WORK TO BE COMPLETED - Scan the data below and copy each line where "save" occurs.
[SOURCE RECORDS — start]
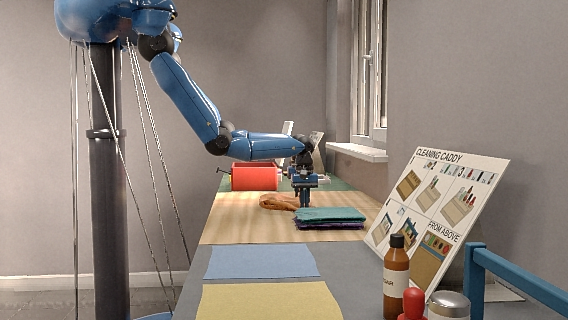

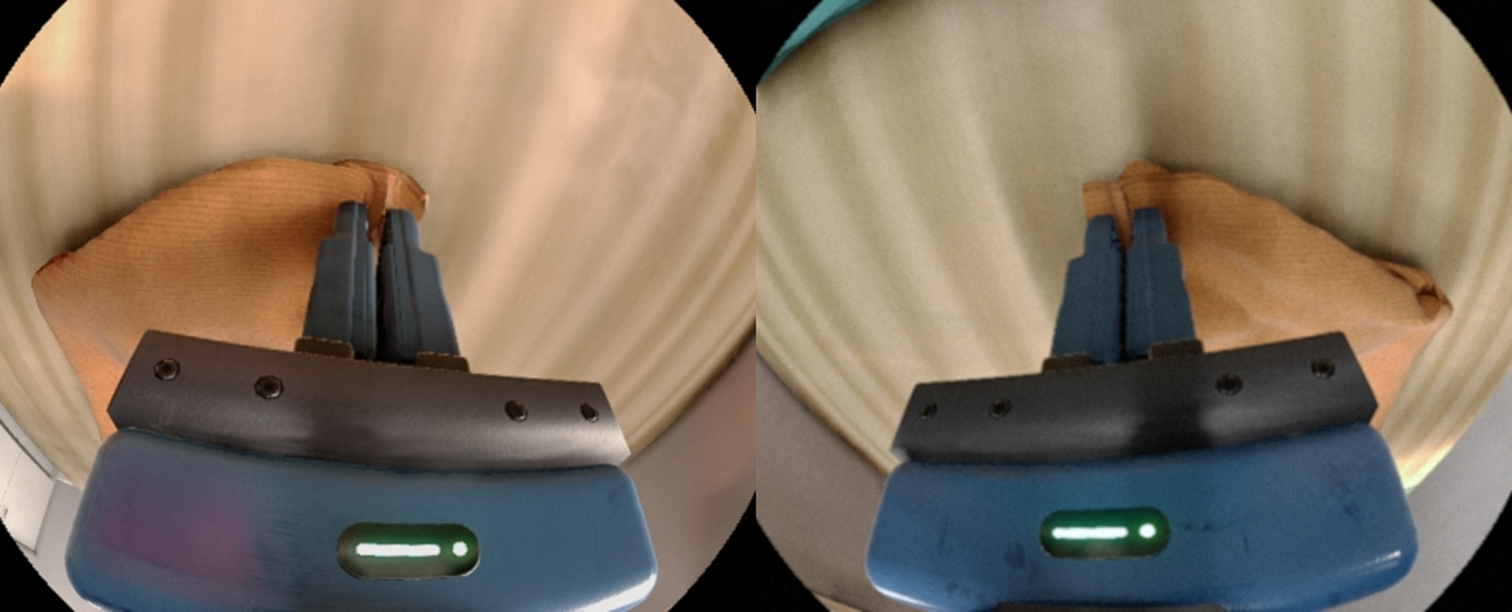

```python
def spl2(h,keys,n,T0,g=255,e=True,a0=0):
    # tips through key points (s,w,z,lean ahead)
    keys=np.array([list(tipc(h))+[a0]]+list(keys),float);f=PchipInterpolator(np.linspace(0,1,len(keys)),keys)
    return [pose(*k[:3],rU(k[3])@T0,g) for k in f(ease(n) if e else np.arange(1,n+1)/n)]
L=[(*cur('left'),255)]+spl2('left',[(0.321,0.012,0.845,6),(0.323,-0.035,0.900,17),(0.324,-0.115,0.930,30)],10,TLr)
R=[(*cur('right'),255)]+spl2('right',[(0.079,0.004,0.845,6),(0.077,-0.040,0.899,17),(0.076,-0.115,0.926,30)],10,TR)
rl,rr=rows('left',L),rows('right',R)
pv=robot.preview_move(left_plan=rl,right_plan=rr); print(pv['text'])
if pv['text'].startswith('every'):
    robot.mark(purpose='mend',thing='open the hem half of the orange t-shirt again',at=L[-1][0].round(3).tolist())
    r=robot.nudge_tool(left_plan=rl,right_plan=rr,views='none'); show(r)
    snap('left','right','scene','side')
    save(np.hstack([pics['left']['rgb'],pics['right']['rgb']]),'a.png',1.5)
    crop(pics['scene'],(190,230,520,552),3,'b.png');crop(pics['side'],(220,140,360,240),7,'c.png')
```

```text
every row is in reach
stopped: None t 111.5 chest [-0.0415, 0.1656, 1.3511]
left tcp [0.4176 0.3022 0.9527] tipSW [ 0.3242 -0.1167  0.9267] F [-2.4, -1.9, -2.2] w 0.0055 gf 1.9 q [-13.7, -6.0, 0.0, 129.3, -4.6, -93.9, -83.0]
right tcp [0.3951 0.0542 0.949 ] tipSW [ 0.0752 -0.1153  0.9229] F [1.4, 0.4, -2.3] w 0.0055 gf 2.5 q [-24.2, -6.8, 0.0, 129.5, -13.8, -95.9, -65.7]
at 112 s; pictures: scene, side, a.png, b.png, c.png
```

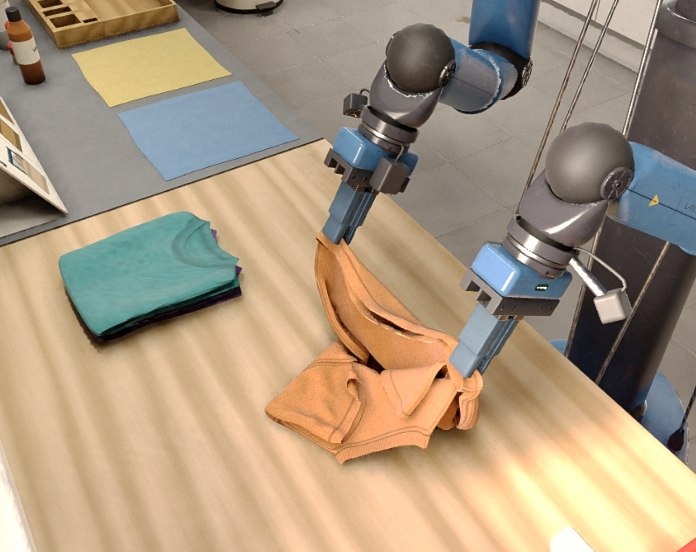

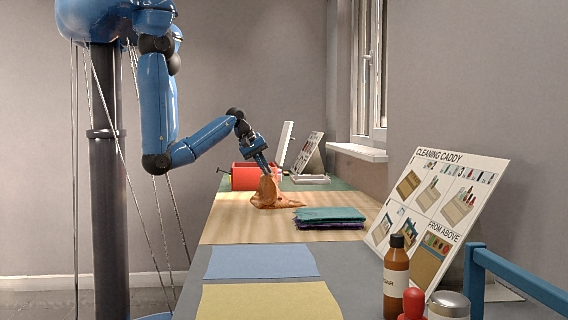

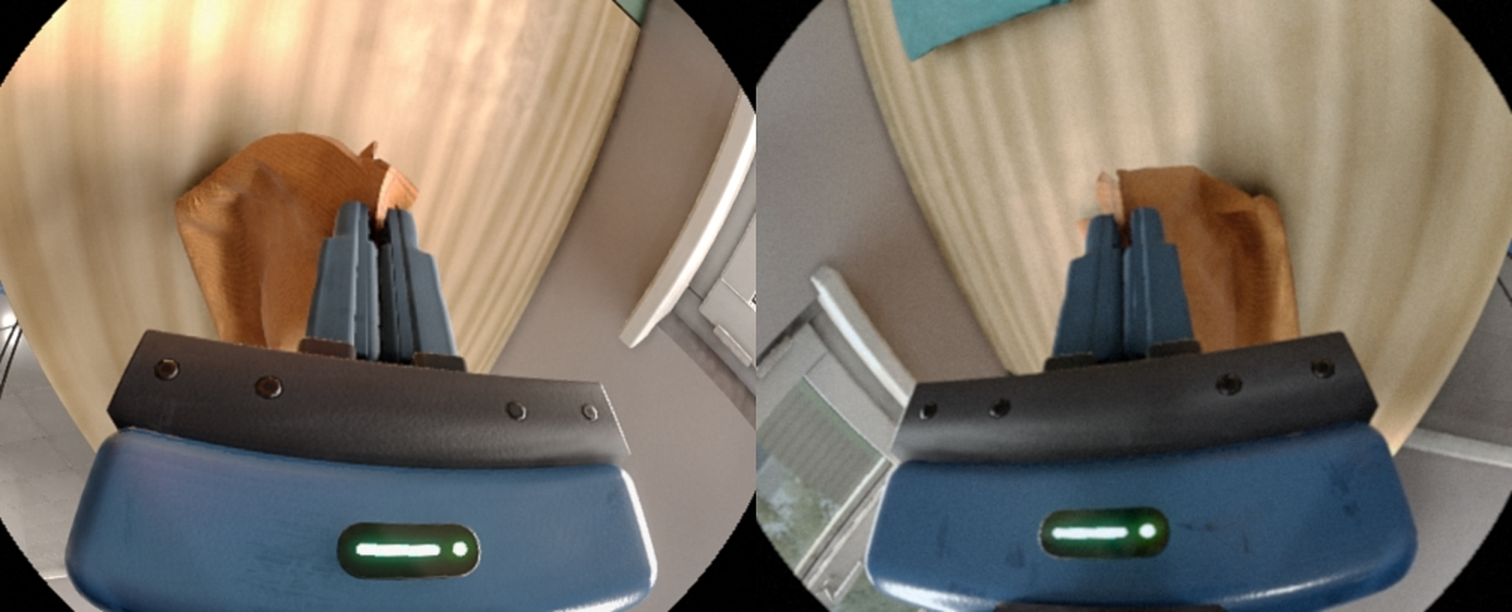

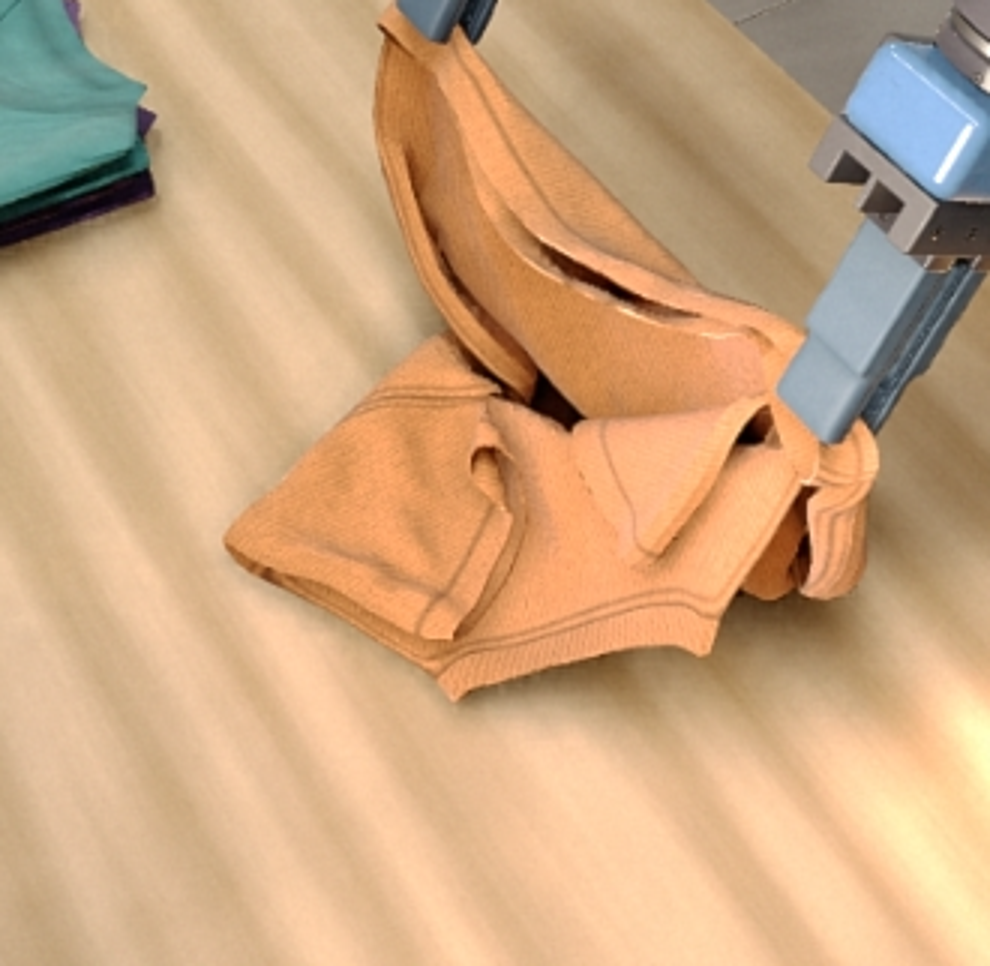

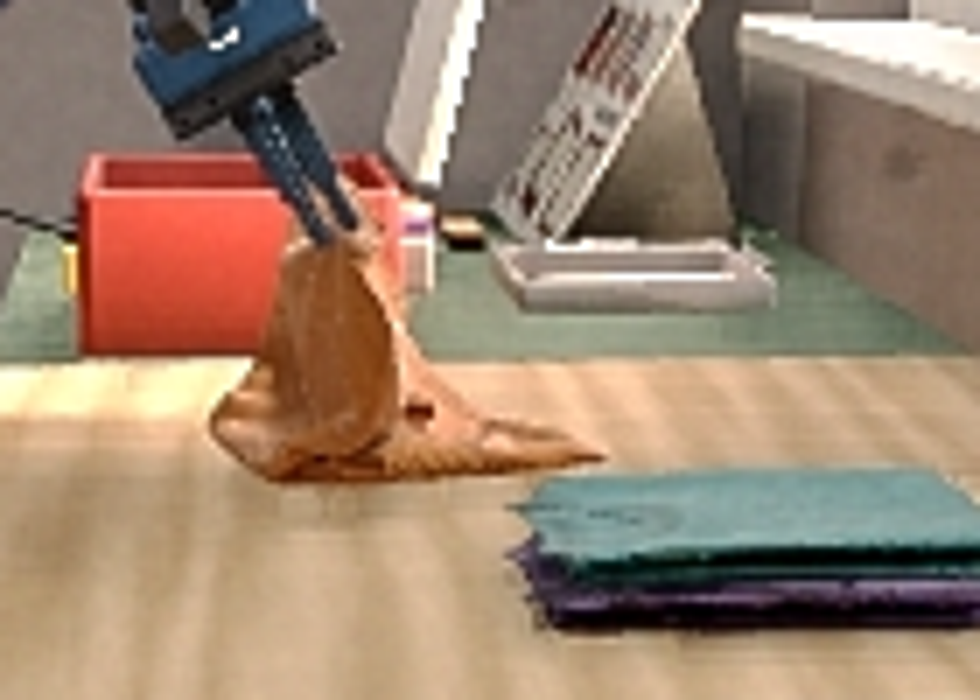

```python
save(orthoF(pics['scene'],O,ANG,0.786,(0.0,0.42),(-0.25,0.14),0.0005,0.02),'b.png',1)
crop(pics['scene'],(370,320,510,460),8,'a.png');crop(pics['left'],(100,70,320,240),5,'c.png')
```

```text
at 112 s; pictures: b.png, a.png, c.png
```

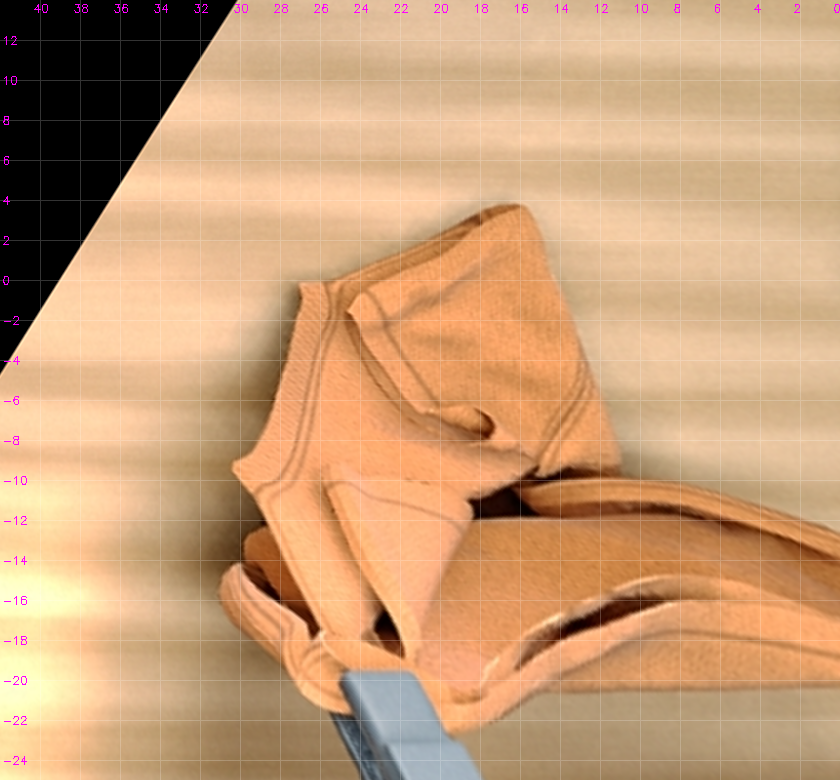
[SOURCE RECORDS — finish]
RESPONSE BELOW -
    save(np.hstack([pics['left']['rgb'],pics['right']['rgb']]),'a.png',1.5)
save(orthoF(pics['scene'],O,ANG,0.786,(0.0,0.42),(-0.25,0.14),0.0005,0.02),'b.png',1)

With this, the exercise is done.